Dernier des cinq opéras en un acte commandés au jeune Rossini et créé en 1813, Il Signor Bruschino reprend les différents ingrédients de la farsa giocosa, et offre une soirée truculente aux spectateurs, malgré l’absence de mise en scène. Se retrouvent en effet dans cet opéra tous les ingrédients qui font le succès du compositeur : une intrigue à la fois complexe et compréhensible, des personnages stéréotypés et une musique alternant beau chant, crescendos et scènes d’ensemble.

L’intrigue est une succession de quiproquos et de manigances où deux amants, Sofia et Florville, tentent de forcer le destin, en l’occurrence le père de la jeune fille qui refuse l’union de sa fille. Florville se fait donc passer pour le fils du Signor Bruschino. S’ensuivent de savoureuses scènes de quiproquos magnifiquement interprétés par les chanteurs, mais aussi le chef d’orchestre qui devient alors le confident de leurs projets.

Sous la direction précise et vigoureuse d’Enrique Mazzola qui semble sculpter la musique pour mieux en faire ressortir les aspérités, l’orchestre national d’Ile-de-France, malgré son effectif réduit, fait ressortir dès les premières notes le côté comique de l’opéra, tout en montrant un plaisir gourmand à jouer cette musique légère et chatoyante. Les airs virtuoses sont soutenus par l’orchestre, tout comme le magnifique solo de hautbois qui introduit l’air de Sofia.

Le plateau vocal est dominé par Alessandro Corbelli, incarnant Il Signor Bruschino, qui dès son entrée scande avec sa canne les coups d’archet des musiciens sur leurs pupitres. S’il répète inlassablement qu’il fait chaud, « Oh, che caldo ! », il projette sa voix sans effort pour épouser les différentes étapes de son rôle. Cajolé puis rejeté par Sofia, ridiculisé par celui qui se fait passer pour son fils et par Gaudenzio, puis tenant sa revanche quand il comprend la situation, il est à la fois drôle et émouvant et livre un jeu d’une grande finesse et une voix d’une grande profondeur.

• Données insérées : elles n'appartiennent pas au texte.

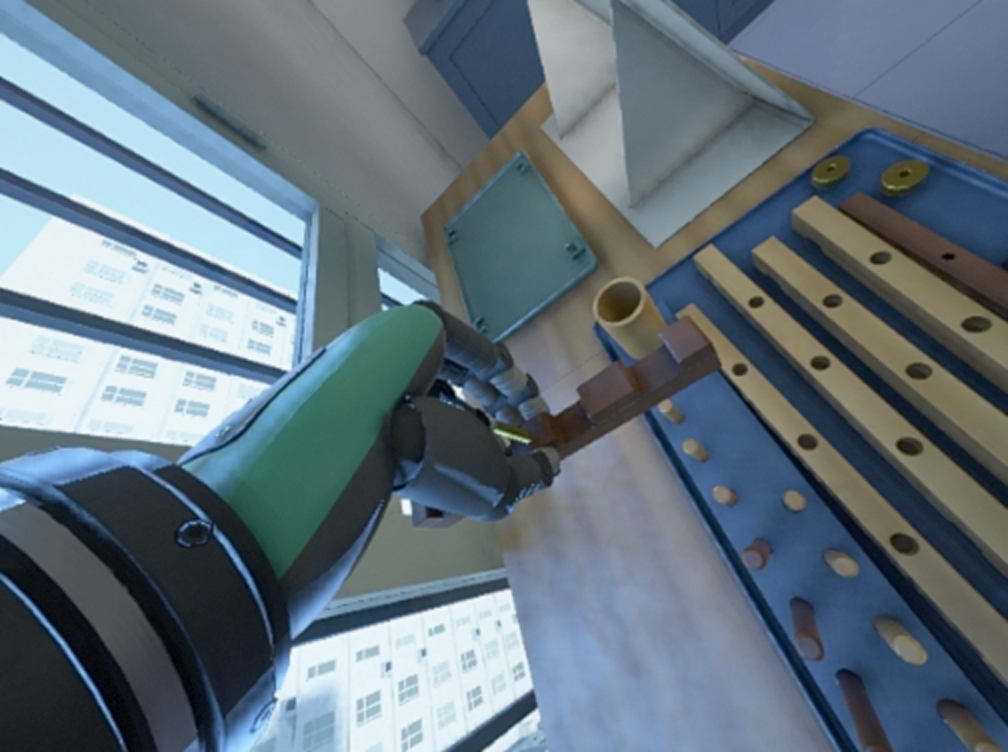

Face à lui, Domenico Balzani interprète un Gaudenzio sûr de lui et dont le timbre et les intonations comiques évitent de sombrer dans la vulgarité. Son air sur la tendresse paternelle s’avère profondément touchant.

Chantal Santon-Jeffery nous livre une Sofia dont la voix s’affirme au fur et à mesure. Si les aigus sont parfois voilés, son timbre coloré, sa prononciation précise, ses vocalises maitrisées et projetées ainsi que sa présence scénique – truculente scène où elle tente d’amadouer Il Signor Bruschino – en font l’un des personnages principaux de cette soirée. Son « Ah donate il caro sposo » est particulièrement réussi.

Maxim Mironov nous livre un Florville tout en nuances et dont la voix s’affirme au long de la soirée. Doté d’un timbre particulier, d’un phrasé délicat et d’une voix claire, il s’impose progressivement face à son potentiel beau-père et son prétendu père.

Enfin, Sophie Pondjiclis livre une Marianna effrontée et insolente, Christian Senn un Filiberto adroit et rusé, Tomasz Kumiega un commissaire trop sûr de lui et peu efficace et Joao Pedro Cabral un Bruschino fils apeuré par la colère paternelle.

Cette soirée où l’on rit beaucoup et où règnent les quiproquos et les scènes burlesques, dans la droite ligne de Beaumarchais, doit sa réussite en grand partie à l’engagement scénique et vocal de tous.